Alors que la France se prépare à un second tour crucial des élections législatives, un mouvement inédit se dessine sur internet. Baptisé le “Stream Populaire”, il réunit pas moins de 200 créateurs de contenus, influenceurs et personnalités web de tous horizons. Leur objectif commun ? Appeler leurs communautés à se mobiliser massivement dans les urnes le 30 juin prochain, pour faire barrage à l’extrême droite.
L’union des créateurs face à un “péril imminent”
Initié par Cassim Montilla en partenariat avec le collectif SEED (Le Stream Emmerde l’Extrême Droite), le Stream Populaire regroupe des figures emblématiques du web français comme Antoine Daniel, Manon Bril, Usul ou encore Nota Bene. Des profils variés, mais un constat partagé : face à la menace grandissante de l’extrême droite, “l’heure n’est plus à la neutralité”. Dans une tribune publiée sur Mediapart, ils affirment :
Notre public est comme nous : divers, de toutes les classes sociales, souvent LGBTI+, racisé, en situation de handicap. La portée de notre parole collective nous oblige.
Pour ces créateurs, les élections du 30 juin sont cruciales. Si les sondages se confirment, l’extrême droite pourrait en effet obtenir une majorité absolue à l’Assemblée et accéder au pouvoir pour la première fois sous la Ve République. Une perspective alarmante qui pousse ces personnalités du web à sortir de leur réserve habituelle.
Un programme d’actions jusqu’au 30 juin
Loin de se limiter à un simple appel aux urnes, le Stream Populaire entend bien mobiliser concrètement leurs communautés. Du 17 au 28 juin, une série d’événements sera ainsi organisée, visant en particulier les créateurs actifs sur Twitch :
- Des streams “Get Out The Vote” pour inciter les spectateurs à s’inscrire sur les listes électorales et aller voter.
- Des tables-rondes et débats sur les enjeux des élections et les dangers de l’extrême droite.
- Des créations de contenus engagés sur YouTube, TikTok ou Instagram.
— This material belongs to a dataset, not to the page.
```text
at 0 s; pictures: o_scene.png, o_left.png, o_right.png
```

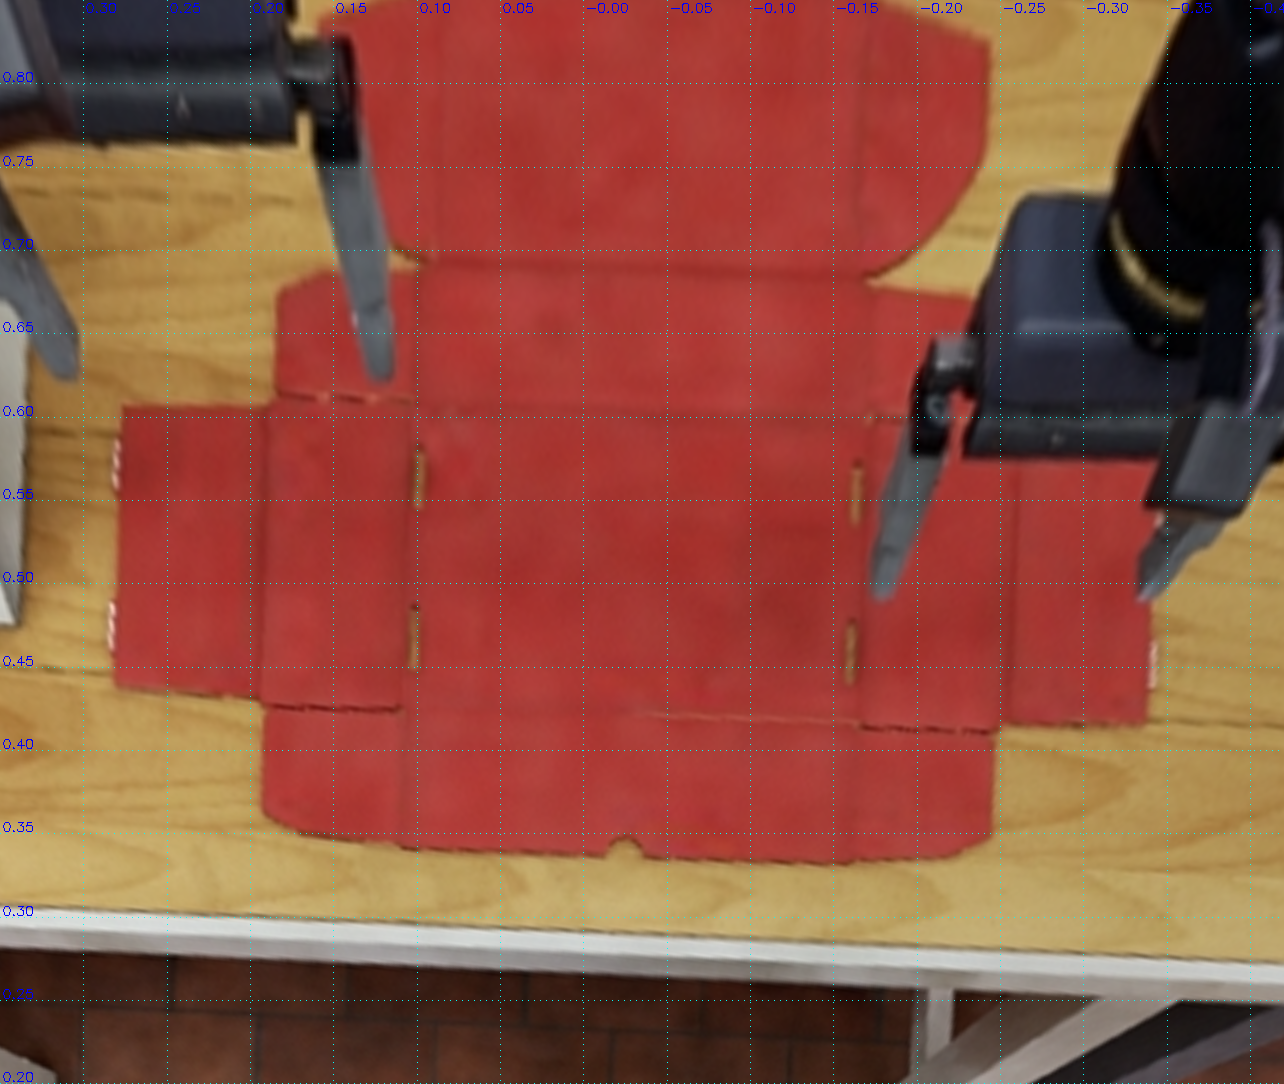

L’objectif est clair : convaincre le plus grand nombre, en particulier les jeunes et les abstentionnistes, de glisser dans l’urne le bulletin du Nouveau Front Populaire, la coalition de gauche opposée au RN et ses alliés. Une prise de position politique assumée, justifiée par l’urgence de la situation.
Un “devoir” envers leur public
Pour les membres du Stream Populaire, cet engagement est dicté par la responsabilité qu’ils ont envers leur audience. Dans leur tribune, ils rappellent que les cibles prioritaires de l’extrême droite – femmes, LGBTI+, personnes racisées, musulmans, juifs – correspondent largement au profil de leur public.
En appelant à faire barrage dans les urnes, ces créateurs entendent donc protéger leurs communautés, mais aussi défendre un modèle de société progressiste et inclusif. Une démarche militante portée par l’urgence du moment, comme l’explique le YouTubeur Usul :
Il faut le dire sans détour : notre démocratie, nos libertés, nos droits sont en danger. L’extrême droite n’a jamais été aussi proche du pouvoir. On ne peut plus se permettre d’être neutres ou apolitiques.
– Usul, créateur YouTube et signataire de la tribune
Un rôle politique croissant pour les influenceurs ?
Au-delà de l’enjeu des législatives, l’initiative du Stream Populaire interroge sur la place grandissante des créateurs de contenus dans le débat politique. Avec des audiences souvent colossales, en particulier chez les jeunes, les influenceurs web apparaissent de plus en plus comme des prescripteurs d’opinion incontournables.
Une tendance accentuée par la crise démocratique et la défiance envers les médias traditionnels. Face au recul des corps intermédiaires, beaucoup se tournent désormais vers leurs créateurs favoris pour s’informer et forger leur opinion. Une évolution qui confère aux stars du web une responsabilité croissante, selon Manon Bril :
Qu’on le veuille ou non, nous avons une influence sur le débat public. Il est temps qu’on en prenne la mesure, et qu’on l’utilise à bon escient, pour défendre nos valeurs.
– Manon Bril, créatrice YouTube et signataire de la tribune
Reste à voir si cet engagement portera ses fruits dans les urnes. Une chose est sûre : en appelant leur public à se mobiliser, les 200 signataires du Stream Populaire ouvrent un nouveau chapitre dans les relations entre politique et créateurs de contenus. Un précédent qui pourrait faire date.